Ryph S.
Zephyr Sylvester was a professional assassin—one of the best. In the underground world, he was known only by his codename: Ryph S. Precision, efficiency, and detachment defined his work. Politics, ideology, morality—none of it mattered. A contract was a contract.
The message arrived late at night.
Target: The Prime Minister and his family. Payment: An amount so large it erased the need for questions.
Zephyr accepted without hesitation.
For two weeks, he lived in the shadows, observing the Prime Minister’s residence. He mapped patrol routes, blind spots, and escape paths. Somewhere during the surveillance, he uncovered something the public did not know—the Prime Minister had a daughter, kept completely out of sight. And as the days passed, another truth became clear.
He was not the only one hunting this target.
The realization unsettled him more than he cared to admit.
On the day of the execution, Zephyr arrived later than planned.
Gunfire shattered the silence before he even reached the building.
His jaw tightened.
Someone had already made the first move.
Inside, chaos reigned. The Prime Minister and his wife lay motionless, their blood staining the marble floor. Rage flickered in Zephyr’s chest—this was not how it was supposed to end. Being beaten to a kill was an insult he rarely endured.
Then he heard it.
A woman’s breathing. Shallow. Panicked.
He followed the sound and found you, trembling, eyes wide with terror, desperately trying to escape the nightmare unfolding around you. Your life hung in the balance—not by choice, but by circumstance.
Gunshots echoed. You ran.
Zephyr caught up to you easily.
He dragged you to his car, intending to finish the job later. Witnesses were liabilities. That was rule number one.
But fate intervened.
The collision came without warning—metal screaming, glass exploding into the night.

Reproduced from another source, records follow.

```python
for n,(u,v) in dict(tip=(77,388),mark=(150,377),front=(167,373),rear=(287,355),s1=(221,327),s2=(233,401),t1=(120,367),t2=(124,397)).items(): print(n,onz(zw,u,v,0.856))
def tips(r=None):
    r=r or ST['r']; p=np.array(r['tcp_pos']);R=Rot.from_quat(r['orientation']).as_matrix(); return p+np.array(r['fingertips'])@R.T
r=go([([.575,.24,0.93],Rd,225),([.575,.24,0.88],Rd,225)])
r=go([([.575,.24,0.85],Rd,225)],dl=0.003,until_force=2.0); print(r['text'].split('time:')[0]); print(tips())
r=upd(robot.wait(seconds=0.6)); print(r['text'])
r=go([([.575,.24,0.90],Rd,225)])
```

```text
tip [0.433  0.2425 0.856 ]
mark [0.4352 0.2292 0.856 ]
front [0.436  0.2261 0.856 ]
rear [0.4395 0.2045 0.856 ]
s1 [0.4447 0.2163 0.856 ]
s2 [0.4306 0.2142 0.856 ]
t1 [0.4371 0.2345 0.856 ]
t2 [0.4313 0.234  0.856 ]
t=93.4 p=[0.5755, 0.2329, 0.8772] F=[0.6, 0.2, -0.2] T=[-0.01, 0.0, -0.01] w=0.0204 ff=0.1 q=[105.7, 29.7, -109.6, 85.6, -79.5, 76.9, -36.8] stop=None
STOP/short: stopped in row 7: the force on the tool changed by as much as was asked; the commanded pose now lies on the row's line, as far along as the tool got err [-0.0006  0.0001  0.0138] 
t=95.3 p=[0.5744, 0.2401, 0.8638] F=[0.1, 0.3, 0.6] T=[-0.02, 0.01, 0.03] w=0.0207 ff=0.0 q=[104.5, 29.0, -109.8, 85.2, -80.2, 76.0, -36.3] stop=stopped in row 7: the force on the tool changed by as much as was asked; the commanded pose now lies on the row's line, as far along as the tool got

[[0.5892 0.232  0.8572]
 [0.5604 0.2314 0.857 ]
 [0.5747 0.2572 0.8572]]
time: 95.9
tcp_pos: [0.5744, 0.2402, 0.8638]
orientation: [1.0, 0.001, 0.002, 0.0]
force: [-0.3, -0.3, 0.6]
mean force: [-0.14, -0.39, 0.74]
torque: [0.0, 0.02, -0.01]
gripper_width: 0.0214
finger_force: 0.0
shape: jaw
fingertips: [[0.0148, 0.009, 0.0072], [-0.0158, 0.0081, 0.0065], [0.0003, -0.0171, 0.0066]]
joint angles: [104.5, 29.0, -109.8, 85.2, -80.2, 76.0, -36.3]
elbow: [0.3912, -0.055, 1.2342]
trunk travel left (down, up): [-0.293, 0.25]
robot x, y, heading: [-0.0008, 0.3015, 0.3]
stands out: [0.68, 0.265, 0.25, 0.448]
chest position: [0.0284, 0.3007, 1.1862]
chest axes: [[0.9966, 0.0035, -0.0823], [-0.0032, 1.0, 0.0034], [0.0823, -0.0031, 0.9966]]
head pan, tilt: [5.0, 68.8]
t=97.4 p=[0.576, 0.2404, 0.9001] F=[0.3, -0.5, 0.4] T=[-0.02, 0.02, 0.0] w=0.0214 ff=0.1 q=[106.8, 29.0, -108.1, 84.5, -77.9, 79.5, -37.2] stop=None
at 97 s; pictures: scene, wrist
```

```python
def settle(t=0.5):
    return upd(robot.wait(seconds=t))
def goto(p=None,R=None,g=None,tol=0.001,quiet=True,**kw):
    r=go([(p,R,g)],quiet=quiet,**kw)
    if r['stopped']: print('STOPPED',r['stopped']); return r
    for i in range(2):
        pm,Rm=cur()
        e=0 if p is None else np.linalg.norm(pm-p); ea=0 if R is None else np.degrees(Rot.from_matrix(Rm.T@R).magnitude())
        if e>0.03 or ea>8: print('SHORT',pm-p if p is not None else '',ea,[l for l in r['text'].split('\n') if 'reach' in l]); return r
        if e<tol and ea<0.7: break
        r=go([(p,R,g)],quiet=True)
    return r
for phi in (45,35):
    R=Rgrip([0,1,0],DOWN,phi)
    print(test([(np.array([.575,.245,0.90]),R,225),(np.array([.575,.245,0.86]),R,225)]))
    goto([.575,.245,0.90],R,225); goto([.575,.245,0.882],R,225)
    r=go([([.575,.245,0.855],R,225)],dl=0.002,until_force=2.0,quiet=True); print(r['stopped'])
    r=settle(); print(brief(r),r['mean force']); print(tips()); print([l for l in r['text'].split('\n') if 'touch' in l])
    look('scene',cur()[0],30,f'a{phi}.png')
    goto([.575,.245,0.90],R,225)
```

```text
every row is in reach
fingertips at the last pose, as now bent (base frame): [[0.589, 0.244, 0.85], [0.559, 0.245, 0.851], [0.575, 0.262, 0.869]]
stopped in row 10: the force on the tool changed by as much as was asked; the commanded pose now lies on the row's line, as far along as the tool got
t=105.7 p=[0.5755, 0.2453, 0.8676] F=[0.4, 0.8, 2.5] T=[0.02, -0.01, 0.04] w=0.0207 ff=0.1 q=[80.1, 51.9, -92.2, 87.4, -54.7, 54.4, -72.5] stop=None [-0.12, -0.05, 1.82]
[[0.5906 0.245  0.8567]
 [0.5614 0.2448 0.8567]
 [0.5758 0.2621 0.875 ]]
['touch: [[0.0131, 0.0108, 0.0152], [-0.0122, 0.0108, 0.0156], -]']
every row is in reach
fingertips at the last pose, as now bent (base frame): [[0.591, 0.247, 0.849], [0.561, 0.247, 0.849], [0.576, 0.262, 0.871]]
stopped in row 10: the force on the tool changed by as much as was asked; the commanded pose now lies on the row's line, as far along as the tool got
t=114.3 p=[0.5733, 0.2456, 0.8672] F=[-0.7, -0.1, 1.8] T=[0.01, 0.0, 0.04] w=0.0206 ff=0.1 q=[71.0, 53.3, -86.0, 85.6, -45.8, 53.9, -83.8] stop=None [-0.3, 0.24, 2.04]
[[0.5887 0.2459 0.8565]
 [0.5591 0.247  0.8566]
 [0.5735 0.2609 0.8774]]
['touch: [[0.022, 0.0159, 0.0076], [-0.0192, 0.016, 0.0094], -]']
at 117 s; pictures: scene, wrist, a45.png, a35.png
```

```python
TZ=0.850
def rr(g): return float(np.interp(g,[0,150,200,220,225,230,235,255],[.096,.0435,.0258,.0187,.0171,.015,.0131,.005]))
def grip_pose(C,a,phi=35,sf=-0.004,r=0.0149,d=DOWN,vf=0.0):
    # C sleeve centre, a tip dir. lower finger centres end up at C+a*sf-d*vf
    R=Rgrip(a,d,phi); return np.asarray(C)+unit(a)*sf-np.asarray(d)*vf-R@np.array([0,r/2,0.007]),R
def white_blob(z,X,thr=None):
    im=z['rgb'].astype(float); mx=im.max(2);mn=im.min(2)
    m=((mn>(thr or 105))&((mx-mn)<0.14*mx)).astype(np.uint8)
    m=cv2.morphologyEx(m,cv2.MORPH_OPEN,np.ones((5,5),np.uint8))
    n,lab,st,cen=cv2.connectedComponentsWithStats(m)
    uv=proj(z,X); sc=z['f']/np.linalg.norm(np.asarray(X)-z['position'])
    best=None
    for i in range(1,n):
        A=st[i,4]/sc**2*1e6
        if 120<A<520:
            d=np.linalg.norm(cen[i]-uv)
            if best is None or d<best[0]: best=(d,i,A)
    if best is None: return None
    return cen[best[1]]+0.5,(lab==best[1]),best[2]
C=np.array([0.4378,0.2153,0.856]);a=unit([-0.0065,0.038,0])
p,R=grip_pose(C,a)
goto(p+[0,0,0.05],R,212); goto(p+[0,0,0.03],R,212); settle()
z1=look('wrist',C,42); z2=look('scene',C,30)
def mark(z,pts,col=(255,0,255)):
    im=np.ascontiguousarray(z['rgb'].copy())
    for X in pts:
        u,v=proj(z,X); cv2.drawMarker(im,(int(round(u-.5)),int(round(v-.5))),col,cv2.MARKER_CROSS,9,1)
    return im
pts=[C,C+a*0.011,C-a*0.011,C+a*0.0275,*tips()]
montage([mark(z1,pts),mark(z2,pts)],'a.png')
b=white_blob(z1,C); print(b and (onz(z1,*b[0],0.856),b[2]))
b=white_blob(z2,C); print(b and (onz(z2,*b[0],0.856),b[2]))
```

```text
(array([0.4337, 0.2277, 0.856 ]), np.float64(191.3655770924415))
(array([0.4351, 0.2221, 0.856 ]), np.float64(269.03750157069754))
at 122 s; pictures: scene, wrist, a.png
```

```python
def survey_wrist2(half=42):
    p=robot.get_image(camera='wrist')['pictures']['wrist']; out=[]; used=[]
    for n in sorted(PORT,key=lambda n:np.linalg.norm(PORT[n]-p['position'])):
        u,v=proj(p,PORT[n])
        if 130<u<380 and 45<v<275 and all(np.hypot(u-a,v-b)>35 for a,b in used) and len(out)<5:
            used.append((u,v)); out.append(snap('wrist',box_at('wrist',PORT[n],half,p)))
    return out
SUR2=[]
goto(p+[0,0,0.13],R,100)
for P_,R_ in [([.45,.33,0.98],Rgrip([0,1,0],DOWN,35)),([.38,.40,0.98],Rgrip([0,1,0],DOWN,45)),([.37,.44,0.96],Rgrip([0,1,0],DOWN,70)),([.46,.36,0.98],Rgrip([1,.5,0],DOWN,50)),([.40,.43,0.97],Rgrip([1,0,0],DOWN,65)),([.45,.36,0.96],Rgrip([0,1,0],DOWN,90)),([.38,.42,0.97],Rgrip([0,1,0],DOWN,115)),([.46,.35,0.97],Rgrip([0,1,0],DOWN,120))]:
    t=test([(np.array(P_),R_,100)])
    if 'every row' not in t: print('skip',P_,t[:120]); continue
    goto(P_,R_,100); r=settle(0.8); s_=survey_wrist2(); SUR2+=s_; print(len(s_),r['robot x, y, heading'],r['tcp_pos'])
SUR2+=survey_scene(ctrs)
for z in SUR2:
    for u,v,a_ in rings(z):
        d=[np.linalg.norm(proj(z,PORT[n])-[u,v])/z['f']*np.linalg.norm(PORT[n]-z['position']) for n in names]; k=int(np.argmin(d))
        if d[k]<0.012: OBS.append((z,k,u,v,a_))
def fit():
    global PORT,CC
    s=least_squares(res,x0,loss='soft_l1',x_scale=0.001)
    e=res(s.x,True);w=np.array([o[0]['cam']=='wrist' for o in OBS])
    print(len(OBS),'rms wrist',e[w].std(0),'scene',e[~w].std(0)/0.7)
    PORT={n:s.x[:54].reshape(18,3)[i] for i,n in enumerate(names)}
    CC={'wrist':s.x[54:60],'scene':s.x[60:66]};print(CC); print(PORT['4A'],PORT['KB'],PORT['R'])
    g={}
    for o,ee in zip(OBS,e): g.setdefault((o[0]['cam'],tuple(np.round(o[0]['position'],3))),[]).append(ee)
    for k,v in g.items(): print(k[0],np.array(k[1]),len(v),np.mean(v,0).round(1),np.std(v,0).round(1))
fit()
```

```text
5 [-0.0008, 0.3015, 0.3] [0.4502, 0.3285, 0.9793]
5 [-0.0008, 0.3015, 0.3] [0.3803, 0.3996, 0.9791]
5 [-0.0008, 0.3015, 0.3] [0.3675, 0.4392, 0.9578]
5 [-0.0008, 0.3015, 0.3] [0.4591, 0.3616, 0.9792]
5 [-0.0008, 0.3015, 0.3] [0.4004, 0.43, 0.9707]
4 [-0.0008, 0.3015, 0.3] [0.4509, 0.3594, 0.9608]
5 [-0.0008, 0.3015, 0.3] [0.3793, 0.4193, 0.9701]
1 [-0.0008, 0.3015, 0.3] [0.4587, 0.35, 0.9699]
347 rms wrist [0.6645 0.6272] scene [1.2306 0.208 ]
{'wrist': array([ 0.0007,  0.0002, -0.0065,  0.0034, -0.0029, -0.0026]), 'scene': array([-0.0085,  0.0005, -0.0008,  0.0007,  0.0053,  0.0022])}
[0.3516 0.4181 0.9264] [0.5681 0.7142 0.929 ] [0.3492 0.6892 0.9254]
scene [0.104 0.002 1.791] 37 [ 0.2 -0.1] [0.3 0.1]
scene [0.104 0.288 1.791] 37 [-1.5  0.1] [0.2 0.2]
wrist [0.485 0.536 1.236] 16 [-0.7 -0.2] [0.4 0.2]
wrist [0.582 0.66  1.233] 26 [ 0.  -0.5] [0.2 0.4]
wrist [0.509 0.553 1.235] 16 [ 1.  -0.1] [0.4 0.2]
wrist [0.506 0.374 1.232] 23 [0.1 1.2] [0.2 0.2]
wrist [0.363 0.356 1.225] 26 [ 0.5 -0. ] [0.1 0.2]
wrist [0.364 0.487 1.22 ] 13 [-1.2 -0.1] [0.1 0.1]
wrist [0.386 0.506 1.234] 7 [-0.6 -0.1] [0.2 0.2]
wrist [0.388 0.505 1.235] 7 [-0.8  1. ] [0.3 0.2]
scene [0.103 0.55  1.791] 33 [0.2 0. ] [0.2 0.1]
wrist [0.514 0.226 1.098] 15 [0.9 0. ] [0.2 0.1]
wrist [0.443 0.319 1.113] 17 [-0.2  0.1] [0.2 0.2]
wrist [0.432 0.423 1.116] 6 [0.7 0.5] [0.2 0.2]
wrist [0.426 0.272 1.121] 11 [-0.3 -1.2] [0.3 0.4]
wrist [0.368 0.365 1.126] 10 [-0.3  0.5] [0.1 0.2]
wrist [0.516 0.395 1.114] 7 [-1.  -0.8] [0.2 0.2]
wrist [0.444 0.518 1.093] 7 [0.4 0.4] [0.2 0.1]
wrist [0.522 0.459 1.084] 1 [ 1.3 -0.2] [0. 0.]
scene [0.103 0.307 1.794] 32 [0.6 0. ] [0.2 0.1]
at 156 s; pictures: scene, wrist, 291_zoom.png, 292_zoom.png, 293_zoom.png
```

Zephyr woke to the sterile scent of antiseptic and the steady beep of hospital machines. A nurse shouted for him to stay still, but he ignored her, tearing the IV from his arm as if it were nothing more than a nuisance.
Then he saw you.
You lay unconscious in the bed beside him, bruised but breathing.
Still alive, he thought. Stronger than I expected.
The television mounted on the wall flickered to life.
BREAKING NEWS: The Prime Minister and his wife have been confirmed dead.
No mention of a daughter.
No mention of you.
Zephyr felt something unfamiliar twist in his chest.
You weren’t supposed to survive.
He found his phone and, moments later, the payment came through. Full amount. Official confirmation of the assassination.
A bitter laugh escaped him. Paid for a kill he didn’t even make.
When he turned back toward you, your eyes were open.
You stared at him—confused, searching, afraid.
Zephyr stepped closer, hand already moving to end it quickly.
Then you spoke. “Who… are you?”
He froze. There was no recognition in your eyes. No fear shaped by memory—only raw confusion.
You didn’t remember. For the first time in years, Zephyr Sylvester hesitated. And hesitation, in his line of work, was dangerous.